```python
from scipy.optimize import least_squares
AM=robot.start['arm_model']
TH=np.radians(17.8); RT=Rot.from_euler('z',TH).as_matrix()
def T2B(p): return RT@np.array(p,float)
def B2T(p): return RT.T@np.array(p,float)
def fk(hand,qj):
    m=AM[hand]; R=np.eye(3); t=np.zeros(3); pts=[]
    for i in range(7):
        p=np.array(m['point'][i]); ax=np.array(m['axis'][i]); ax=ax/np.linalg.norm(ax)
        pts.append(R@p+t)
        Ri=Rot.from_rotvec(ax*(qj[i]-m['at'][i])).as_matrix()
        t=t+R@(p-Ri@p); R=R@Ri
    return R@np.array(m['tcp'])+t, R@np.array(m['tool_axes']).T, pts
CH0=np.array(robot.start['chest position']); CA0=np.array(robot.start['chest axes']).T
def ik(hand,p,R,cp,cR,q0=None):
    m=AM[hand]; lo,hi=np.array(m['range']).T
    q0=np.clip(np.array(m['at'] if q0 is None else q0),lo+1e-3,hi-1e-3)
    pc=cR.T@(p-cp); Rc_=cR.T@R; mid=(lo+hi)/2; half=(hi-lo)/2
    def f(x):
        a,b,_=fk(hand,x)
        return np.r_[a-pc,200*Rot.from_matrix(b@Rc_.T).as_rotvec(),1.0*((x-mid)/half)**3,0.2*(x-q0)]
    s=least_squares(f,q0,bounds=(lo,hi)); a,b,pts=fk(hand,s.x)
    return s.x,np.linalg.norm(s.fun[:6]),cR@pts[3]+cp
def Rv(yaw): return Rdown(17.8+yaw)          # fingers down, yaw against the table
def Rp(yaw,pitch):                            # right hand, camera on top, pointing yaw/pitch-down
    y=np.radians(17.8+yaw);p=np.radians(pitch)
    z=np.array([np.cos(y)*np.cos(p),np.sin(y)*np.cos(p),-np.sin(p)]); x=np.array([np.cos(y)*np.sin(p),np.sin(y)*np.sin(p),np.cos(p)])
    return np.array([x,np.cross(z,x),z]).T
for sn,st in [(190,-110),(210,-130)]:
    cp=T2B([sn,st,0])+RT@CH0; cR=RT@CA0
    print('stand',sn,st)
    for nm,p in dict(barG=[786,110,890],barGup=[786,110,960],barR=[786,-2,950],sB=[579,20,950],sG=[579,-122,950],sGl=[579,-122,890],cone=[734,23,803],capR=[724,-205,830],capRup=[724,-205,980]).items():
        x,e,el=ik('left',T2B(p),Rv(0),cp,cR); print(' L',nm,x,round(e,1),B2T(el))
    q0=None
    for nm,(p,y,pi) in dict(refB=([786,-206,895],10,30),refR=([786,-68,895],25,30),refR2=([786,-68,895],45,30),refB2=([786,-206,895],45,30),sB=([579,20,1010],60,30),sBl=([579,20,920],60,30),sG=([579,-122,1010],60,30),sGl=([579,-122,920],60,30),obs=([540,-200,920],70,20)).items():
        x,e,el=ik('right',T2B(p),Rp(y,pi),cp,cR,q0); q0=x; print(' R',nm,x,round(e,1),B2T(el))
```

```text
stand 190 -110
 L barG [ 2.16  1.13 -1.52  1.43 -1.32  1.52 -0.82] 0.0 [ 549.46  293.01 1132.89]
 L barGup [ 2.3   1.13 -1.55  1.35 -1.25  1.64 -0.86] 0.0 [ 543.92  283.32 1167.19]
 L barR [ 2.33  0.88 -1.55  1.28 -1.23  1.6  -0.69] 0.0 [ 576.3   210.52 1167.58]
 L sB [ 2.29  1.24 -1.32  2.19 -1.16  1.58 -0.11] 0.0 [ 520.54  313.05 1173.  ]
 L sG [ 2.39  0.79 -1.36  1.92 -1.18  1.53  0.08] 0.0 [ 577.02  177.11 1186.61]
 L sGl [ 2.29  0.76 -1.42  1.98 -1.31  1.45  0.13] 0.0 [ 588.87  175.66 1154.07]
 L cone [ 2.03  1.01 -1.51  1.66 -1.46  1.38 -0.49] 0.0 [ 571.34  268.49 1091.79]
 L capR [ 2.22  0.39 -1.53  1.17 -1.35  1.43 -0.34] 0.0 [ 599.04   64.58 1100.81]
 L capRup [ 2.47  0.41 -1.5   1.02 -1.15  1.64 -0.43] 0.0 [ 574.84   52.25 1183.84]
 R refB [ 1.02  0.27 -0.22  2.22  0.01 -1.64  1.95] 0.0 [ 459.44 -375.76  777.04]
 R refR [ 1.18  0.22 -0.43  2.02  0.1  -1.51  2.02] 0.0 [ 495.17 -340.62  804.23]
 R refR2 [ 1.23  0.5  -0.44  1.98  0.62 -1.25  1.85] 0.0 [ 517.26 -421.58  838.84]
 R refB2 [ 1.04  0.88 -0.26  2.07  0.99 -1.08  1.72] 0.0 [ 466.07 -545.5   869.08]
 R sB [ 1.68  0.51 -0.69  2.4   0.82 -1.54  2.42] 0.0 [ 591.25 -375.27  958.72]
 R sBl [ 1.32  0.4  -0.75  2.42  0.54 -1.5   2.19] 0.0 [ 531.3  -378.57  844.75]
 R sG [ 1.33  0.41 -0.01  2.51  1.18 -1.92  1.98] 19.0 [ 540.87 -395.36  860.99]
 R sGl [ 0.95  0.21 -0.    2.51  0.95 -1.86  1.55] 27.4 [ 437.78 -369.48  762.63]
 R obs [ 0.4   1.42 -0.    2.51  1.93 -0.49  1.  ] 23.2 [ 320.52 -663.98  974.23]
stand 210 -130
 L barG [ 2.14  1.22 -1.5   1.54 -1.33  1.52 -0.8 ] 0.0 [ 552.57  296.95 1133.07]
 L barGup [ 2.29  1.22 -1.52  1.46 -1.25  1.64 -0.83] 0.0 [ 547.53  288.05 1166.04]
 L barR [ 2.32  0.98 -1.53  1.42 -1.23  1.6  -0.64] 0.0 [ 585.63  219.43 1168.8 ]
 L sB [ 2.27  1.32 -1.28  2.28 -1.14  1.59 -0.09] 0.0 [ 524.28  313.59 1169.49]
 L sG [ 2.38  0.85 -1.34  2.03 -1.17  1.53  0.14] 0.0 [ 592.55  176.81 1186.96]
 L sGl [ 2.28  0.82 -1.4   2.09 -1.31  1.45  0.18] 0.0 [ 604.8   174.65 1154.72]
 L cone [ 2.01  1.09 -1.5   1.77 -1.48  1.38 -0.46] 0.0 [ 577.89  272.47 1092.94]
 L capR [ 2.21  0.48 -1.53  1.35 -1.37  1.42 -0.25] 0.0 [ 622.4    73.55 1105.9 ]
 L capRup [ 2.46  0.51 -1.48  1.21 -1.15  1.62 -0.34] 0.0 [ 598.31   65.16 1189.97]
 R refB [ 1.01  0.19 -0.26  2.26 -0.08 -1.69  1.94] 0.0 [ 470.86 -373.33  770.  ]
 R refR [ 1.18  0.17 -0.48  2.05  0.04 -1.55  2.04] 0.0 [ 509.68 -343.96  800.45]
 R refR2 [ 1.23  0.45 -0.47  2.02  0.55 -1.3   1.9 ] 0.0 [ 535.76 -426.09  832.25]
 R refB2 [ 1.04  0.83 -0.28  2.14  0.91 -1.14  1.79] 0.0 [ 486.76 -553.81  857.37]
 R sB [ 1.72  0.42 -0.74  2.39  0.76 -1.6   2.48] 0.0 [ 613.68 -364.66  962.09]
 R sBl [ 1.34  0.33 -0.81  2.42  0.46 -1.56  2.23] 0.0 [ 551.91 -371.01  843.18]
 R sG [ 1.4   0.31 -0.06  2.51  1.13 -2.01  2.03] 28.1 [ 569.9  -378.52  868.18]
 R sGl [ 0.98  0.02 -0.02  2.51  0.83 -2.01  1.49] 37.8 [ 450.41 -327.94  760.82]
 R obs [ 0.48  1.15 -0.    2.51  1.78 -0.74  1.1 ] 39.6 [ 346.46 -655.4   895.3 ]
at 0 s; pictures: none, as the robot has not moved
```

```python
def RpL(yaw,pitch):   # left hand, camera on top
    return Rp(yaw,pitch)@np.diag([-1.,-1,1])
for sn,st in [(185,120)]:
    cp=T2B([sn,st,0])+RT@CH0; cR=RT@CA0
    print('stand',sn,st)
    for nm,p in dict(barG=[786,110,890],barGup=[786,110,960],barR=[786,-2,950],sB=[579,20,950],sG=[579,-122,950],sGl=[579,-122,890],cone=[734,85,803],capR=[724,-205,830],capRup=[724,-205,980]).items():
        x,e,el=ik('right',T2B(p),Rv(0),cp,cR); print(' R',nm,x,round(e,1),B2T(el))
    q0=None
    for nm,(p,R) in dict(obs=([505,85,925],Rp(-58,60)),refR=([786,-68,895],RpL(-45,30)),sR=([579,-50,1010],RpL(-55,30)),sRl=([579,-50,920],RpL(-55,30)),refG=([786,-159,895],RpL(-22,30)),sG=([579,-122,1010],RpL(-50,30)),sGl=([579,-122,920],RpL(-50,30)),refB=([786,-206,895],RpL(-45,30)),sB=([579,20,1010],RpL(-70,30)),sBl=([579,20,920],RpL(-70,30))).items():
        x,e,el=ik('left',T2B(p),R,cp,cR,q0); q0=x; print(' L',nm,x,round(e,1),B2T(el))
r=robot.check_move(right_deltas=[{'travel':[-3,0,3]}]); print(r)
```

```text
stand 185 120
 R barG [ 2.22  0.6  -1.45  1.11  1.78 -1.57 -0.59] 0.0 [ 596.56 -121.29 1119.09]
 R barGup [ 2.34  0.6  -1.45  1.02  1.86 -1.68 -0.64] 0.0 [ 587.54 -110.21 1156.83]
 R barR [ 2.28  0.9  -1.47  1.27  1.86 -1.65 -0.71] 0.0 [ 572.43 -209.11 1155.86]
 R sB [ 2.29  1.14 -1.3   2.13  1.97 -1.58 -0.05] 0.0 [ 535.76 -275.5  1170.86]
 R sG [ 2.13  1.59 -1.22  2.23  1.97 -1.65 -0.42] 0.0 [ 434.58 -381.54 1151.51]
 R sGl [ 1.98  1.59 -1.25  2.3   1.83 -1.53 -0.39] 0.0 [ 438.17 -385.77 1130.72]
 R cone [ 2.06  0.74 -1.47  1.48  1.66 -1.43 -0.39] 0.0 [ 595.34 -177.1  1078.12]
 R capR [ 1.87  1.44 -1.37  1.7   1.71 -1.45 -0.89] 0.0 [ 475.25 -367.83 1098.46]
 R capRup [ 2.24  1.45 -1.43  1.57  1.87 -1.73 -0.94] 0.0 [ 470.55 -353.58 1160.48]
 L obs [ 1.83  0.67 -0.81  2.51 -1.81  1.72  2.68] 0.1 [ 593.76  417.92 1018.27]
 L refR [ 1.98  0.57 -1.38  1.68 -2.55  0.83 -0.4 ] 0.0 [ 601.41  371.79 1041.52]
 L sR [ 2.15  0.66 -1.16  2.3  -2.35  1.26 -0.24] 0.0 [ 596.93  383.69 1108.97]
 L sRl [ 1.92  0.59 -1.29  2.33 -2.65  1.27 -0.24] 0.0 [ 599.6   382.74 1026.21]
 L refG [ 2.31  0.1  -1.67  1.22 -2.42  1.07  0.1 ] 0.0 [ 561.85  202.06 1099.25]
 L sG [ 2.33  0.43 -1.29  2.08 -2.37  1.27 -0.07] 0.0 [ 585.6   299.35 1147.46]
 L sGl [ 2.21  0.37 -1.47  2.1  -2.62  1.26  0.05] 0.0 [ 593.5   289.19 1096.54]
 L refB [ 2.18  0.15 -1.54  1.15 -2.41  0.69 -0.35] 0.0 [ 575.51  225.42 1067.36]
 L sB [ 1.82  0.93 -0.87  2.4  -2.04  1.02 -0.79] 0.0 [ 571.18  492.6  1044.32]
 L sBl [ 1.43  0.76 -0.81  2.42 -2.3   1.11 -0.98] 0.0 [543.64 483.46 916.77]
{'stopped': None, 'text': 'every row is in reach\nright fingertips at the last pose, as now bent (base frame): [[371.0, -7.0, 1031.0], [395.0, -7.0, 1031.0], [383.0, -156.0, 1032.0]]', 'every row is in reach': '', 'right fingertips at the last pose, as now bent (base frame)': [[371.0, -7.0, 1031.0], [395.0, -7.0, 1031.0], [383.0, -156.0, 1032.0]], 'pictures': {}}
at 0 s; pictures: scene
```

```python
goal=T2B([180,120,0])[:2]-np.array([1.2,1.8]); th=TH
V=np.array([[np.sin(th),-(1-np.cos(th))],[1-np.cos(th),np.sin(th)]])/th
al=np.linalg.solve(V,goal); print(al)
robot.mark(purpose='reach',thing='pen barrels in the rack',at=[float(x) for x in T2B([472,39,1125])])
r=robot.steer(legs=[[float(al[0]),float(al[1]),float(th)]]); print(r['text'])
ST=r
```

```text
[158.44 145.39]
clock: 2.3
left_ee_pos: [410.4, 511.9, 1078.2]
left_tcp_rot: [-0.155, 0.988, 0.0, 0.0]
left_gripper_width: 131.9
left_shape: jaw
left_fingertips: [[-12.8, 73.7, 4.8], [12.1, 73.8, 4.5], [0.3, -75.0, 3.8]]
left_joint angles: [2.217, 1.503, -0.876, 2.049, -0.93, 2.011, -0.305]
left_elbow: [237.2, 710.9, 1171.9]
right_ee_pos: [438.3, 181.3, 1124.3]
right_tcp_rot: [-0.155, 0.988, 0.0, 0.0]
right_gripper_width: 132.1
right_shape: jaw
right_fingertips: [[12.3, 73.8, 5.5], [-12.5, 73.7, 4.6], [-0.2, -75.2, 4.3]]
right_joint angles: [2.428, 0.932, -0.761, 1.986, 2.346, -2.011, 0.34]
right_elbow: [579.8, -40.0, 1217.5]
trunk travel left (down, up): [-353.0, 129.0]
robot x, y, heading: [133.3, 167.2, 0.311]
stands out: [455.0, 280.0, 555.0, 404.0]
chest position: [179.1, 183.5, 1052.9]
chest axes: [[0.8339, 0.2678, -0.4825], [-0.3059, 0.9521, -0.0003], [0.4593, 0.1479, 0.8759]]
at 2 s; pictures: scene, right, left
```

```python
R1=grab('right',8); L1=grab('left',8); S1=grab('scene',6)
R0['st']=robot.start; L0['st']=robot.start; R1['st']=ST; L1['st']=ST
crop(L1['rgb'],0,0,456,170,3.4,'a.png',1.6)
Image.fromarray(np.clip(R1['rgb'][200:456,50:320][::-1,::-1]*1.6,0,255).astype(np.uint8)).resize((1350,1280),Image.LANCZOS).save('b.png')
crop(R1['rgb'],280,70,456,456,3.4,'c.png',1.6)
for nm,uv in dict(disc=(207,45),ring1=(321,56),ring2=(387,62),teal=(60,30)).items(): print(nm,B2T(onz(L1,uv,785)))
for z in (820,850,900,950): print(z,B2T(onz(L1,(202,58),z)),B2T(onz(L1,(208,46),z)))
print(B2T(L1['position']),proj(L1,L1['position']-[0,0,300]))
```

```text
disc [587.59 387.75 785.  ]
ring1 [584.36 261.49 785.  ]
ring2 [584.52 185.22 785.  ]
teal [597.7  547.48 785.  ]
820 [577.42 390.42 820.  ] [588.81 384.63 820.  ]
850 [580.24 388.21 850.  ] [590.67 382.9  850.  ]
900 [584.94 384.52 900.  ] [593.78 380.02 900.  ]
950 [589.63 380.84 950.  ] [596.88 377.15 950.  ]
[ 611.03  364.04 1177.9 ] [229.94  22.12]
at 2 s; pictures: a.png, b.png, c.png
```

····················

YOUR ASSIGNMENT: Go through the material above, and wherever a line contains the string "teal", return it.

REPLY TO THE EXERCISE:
for nm,uv in dict(disc=(207,45),ring1=(321,56),ring2=(387,62),teal=(60,30)).items(): print(nm,B2T(onz(L1,uv,785)))
teal [597.7  547.48 785.  ]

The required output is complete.